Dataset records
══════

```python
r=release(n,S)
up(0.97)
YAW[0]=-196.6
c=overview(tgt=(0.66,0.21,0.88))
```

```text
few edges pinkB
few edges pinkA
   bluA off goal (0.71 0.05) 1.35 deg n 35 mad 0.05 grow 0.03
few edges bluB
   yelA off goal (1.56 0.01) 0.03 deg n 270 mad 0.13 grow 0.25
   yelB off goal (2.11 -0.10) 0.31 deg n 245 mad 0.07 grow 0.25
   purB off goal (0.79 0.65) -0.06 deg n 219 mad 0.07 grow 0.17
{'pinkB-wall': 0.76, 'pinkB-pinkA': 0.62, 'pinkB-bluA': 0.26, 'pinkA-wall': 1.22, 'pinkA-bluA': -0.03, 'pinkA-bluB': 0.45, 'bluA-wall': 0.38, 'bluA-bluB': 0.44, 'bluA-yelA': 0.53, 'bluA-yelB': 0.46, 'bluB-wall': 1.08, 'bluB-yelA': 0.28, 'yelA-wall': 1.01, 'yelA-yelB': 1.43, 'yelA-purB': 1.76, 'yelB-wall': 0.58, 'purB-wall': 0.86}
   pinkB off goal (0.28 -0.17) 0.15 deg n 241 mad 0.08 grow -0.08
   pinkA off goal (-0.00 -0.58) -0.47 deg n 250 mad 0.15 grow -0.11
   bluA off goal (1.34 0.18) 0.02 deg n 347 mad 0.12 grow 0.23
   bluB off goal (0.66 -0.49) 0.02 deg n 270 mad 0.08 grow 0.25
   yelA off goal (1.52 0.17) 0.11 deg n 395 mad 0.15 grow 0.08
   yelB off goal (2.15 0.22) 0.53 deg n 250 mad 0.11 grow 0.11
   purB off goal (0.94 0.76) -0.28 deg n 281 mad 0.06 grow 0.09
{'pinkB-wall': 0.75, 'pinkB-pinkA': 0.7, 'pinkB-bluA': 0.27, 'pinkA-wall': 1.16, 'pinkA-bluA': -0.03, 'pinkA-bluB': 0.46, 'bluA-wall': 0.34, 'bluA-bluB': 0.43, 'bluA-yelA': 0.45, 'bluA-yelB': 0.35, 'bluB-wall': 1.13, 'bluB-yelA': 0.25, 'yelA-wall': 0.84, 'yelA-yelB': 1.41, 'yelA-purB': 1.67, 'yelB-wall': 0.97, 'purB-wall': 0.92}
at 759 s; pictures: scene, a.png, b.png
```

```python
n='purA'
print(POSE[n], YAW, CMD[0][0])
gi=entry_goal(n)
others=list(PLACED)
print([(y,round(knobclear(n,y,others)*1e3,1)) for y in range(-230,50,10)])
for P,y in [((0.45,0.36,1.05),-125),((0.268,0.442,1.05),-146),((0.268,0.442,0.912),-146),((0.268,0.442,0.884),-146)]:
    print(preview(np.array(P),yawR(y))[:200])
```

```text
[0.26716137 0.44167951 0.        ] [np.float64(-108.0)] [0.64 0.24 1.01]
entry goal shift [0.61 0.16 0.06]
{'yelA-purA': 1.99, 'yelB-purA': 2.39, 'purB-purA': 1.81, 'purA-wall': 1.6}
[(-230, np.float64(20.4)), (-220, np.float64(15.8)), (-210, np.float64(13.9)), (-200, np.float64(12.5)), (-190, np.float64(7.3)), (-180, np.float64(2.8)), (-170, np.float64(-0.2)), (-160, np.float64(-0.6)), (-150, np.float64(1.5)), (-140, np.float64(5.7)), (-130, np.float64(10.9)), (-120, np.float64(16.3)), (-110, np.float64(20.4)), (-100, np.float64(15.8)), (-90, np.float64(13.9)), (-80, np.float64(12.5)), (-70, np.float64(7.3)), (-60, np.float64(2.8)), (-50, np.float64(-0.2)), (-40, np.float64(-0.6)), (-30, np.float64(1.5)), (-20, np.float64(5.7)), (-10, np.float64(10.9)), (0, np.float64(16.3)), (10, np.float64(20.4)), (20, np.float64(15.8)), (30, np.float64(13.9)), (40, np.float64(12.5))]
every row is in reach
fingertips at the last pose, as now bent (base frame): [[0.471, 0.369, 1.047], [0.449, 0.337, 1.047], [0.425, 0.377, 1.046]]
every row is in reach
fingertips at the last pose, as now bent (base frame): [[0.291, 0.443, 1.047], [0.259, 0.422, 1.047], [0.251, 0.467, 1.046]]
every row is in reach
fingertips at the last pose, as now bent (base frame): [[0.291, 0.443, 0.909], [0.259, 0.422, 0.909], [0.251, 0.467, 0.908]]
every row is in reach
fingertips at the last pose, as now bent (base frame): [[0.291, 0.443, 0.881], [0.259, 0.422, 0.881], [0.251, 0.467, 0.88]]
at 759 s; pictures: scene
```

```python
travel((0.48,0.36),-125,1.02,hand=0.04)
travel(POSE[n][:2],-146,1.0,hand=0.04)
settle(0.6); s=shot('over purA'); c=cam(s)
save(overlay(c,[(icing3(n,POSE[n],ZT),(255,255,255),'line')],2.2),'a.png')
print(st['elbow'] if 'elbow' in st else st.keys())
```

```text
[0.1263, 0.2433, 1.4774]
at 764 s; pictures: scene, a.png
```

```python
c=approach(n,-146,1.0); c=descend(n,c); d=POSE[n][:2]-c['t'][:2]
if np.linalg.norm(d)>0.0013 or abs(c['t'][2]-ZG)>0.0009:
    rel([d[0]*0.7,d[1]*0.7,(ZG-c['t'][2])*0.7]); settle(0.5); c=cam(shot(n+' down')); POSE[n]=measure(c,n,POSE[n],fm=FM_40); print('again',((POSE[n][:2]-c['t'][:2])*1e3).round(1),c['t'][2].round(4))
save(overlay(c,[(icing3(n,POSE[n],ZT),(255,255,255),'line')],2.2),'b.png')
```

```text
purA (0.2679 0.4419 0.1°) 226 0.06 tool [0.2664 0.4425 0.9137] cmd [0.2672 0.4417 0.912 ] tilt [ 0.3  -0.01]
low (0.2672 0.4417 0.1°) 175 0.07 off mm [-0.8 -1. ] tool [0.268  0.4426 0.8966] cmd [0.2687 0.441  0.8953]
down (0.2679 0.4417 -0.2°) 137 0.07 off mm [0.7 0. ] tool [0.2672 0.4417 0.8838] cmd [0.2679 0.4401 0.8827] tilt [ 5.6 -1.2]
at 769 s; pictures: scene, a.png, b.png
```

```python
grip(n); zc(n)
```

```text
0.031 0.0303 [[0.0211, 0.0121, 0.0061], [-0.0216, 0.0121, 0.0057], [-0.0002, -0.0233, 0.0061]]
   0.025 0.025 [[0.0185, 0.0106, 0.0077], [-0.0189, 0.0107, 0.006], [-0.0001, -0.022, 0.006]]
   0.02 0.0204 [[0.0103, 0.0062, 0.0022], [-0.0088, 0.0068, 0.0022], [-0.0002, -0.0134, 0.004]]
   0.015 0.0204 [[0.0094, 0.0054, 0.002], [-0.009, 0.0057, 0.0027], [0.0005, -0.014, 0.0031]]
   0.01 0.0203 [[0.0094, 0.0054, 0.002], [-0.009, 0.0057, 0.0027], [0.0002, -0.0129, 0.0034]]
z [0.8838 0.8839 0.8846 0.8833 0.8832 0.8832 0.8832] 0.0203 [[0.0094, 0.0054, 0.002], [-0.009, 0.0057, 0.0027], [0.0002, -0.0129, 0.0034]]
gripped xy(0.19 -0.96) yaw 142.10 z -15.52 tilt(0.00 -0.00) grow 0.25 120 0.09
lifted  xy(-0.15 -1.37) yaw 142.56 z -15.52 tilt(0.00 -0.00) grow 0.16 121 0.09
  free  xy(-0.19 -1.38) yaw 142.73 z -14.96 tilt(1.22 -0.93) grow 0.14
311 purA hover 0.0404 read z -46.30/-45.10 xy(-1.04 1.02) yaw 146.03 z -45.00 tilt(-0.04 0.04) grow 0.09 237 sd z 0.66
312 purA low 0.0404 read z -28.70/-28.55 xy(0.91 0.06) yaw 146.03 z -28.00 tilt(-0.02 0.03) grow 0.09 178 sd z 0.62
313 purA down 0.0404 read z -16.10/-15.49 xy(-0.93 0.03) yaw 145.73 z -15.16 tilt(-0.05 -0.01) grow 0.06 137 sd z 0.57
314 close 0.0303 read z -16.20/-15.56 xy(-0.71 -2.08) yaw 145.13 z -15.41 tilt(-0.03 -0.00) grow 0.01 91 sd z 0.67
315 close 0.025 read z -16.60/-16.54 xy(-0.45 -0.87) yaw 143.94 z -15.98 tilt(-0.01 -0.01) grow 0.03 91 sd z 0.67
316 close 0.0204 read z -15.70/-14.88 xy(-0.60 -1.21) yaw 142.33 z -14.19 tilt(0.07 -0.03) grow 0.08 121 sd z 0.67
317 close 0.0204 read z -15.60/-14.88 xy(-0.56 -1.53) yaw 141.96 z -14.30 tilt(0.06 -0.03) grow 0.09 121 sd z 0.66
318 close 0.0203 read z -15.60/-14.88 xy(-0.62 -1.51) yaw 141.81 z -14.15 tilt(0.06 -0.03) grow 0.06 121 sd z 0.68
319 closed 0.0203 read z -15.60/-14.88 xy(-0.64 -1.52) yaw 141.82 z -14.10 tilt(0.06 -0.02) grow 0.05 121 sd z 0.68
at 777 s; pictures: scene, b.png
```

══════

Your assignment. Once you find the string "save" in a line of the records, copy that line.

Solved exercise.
save(overlay(c,[(icing3(n,POSE[n],ZT),(255,255,255),'line')],2.2),'a.png')
save(overlay(c,[(icing3(n,POSE[n],ZT),(255,255,255),'line')],2.2),'b.png')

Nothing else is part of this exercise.